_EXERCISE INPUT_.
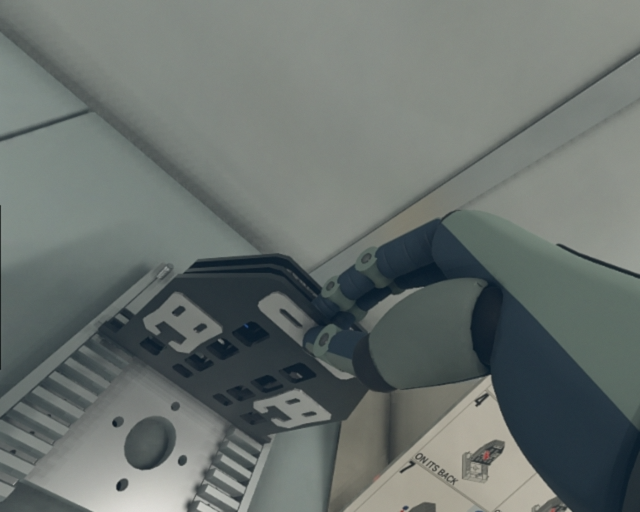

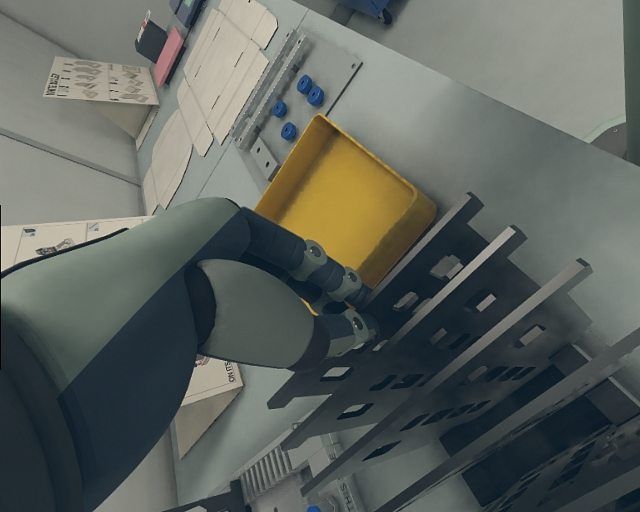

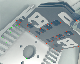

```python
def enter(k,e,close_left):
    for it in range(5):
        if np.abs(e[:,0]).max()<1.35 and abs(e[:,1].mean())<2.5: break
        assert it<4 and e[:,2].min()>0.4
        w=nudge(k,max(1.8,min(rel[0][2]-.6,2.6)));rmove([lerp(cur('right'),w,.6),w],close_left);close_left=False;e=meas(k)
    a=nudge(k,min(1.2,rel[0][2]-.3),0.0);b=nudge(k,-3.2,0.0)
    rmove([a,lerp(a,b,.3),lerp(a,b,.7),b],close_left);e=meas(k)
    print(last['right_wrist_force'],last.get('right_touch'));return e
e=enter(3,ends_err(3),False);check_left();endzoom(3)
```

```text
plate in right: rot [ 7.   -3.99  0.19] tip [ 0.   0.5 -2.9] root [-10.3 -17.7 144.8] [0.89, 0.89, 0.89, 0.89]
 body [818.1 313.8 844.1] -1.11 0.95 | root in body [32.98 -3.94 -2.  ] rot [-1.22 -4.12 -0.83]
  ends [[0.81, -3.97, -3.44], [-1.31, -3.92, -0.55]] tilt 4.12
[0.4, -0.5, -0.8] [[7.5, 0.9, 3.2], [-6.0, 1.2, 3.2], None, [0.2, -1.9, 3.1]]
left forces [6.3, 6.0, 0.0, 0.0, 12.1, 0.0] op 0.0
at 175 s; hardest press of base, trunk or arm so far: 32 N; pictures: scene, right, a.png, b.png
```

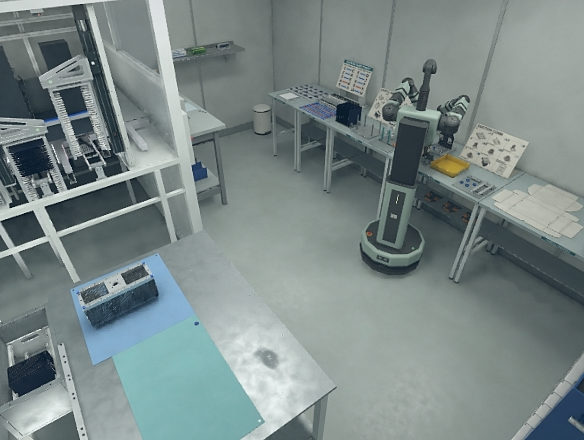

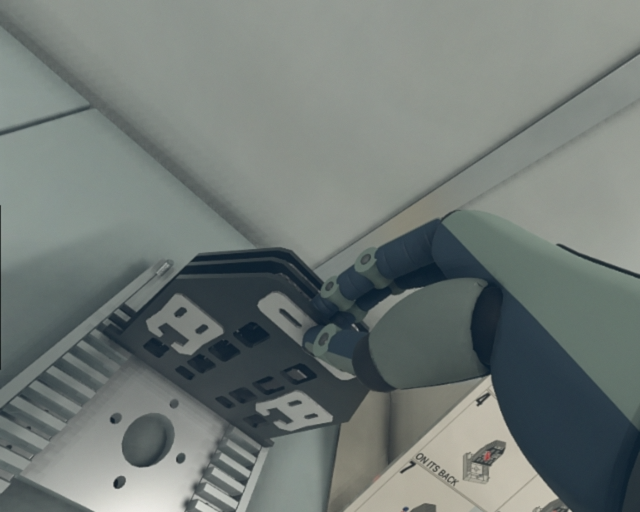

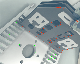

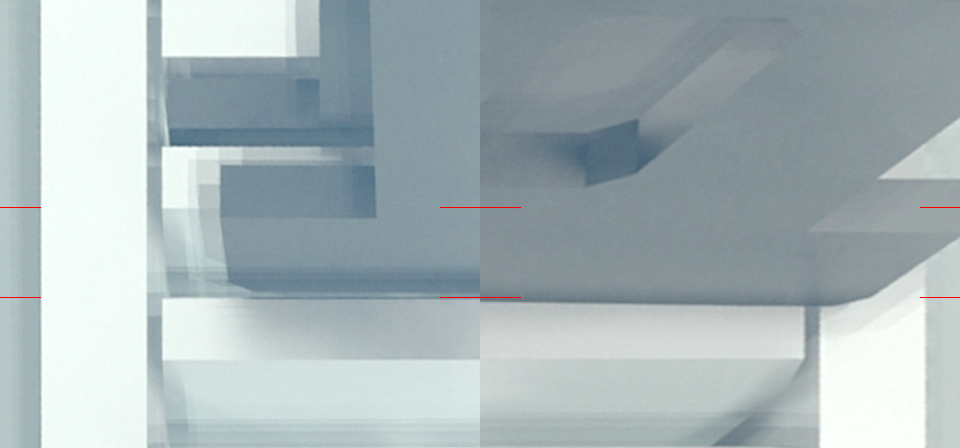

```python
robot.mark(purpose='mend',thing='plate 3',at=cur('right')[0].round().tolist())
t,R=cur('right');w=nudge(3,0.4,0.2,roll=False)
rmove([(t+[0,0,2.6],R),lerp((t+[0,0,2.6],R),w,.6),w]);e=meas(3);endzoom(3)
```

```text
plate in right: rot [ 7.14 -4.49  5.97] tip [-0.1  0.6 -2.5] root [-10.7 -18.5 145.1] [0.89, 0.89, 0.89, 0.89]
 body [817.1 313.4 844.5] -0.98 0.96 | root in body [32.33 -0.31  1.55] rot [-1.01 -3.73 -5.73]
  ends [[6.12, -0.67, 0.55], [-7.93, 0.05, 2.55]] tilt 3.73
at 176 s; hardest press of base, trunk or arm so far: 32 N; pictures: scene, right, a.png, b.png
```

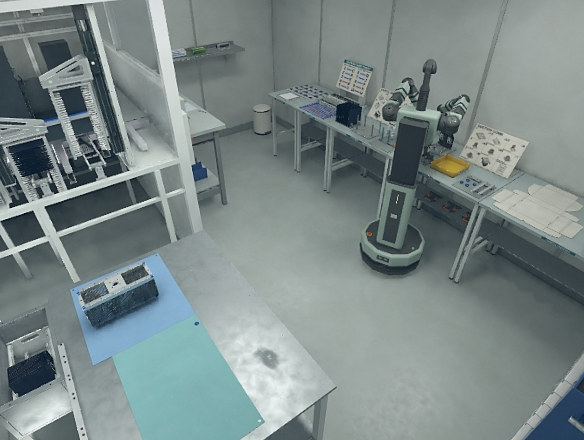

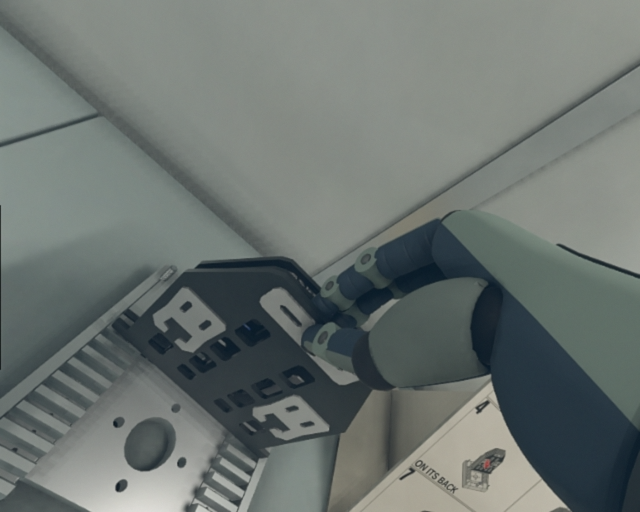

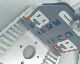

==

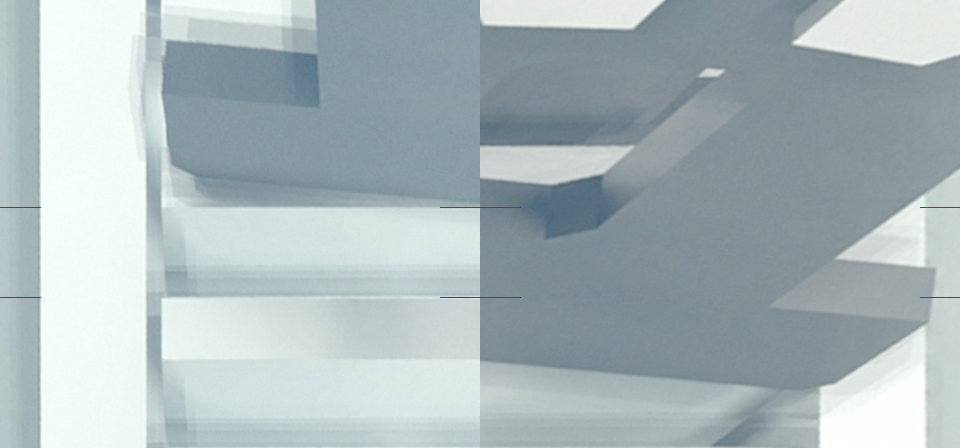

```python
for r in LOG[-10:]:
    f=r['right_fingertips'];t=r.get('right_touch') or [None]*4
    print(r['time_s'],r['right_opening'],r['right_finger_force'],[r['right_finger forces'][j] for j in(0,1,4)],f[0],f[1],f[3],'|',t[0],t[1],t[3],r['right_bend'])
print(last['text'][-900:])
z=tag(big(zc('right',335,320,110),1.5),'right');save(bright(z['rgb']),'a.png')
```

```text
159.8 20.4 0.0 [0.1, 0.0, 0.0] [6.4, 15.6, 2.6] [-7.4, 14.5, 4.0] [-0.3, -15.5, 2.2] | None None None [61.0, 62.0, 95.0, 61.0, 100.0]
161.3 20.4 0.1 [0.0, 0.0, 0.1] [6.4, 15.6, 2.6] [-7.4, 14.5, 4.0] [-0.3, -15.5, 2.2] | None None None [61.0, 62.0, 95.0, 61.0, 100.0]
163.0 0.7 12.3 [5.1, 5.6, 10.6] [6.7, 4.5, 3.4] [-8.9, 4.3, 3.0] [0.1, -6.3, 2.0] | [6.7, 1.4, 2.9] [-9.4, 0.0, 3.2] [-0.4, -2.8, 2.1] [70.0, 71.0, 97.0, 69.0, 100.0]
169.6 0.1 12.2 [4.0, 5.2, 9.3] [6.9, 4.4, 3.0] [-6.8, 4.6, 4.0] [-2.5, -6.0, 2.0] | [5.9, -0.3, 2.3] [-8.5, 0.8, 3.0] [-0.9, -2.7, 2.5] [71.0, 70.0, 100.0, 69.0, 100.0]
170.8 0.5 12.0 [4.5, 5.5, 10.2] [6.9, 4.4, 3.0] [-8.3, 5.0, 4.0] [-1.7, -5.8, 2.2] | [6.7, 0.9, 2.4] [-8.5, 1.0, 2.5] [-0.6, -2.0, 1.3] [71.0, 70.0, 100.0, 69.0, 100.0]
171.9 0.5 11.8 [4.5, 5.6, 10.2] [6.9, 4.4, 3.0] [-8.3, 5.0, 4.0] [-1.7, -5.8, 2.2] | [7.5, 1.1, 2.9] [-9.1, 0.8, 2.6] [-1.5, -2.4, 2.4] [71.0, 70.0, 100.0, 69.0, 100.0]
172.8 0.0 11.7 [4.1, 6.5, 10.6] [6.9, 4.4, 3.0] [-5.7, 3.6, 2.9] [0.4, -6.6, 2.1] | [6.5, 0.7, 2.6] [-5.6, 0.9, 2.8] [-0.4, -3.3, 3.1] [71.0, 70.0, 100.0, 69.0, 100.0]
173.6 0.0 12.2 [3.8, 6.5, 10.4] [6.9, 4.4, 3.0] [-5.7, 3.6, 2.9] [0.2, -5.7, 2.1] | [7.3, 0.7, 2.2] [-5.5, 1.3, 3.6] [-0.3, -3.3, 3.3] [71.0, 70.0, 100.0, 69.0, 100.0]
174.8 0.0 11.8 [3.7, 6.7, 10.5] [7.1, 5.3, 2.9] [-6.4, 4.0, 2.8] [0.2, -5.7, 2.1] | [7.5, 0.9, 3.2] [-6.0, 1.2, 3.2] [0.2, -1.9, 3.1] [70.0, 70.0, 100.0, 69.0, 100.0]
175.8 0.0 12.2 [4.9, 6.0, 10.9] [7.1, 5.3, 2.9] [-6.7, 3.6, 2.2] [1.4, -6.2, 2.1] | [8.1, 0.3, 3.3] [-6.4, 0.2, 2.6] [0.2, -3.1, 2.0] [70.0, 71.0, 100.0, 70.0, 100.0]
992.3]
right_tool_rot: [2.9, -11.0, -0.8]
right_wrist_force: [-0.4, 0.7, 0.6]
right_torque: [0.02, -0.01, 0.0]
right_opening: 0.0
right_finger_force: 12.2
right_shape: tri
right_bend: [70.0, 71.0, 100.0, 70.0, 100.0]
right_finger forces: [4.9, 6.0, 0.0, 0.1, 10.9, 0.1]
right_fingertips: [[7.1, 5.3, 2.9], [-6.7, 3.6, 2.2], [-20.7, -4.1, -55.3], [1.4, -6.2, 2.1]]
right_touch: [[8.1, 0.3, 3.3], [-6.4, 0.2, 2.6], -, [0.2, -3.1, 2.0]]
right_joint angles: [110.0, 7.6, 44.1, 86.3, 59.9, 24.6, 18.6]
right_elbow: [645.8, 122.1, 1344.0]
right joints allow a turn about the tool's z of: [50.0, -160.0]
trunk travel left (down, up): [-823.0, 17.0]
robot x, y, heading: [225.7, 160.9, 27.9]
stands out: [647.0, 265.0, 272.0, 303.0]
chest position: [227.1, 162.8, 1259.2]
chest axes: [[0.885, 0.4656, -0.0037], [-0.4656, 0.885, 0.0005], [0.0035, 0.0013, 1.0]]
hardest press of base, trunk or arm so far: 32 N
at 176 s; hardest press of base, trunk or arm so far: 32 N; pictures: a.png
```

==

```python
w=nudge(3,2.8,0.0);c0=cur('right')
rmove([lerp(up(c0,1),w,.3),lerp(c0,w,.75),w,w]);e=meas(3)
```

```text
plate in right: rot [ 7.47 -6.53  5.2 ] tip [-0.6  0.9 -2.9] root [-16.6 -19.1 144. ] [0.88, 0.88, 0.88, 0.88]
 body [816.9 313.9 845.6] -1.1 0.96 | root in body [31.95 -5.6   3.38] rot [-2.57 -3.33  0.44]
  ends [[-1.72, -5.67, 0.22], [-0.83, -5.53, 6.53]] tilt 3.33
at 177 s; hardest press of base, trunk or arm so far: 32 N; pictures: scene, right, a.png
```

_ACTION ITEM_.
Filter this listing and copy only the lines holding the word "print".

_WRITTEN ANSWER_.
    print(last['right_wrist_force'],last.get('right_touch'));return e
    print(r['time_s'],r['right_opening'],r['right_finger_force'],[r['right_finger forces'][j] for j in(0,1,4)],f[0],f[1],f[3],'|',t[0],t[1],t[3],r['right_bend'])
print(last['text'][-900:])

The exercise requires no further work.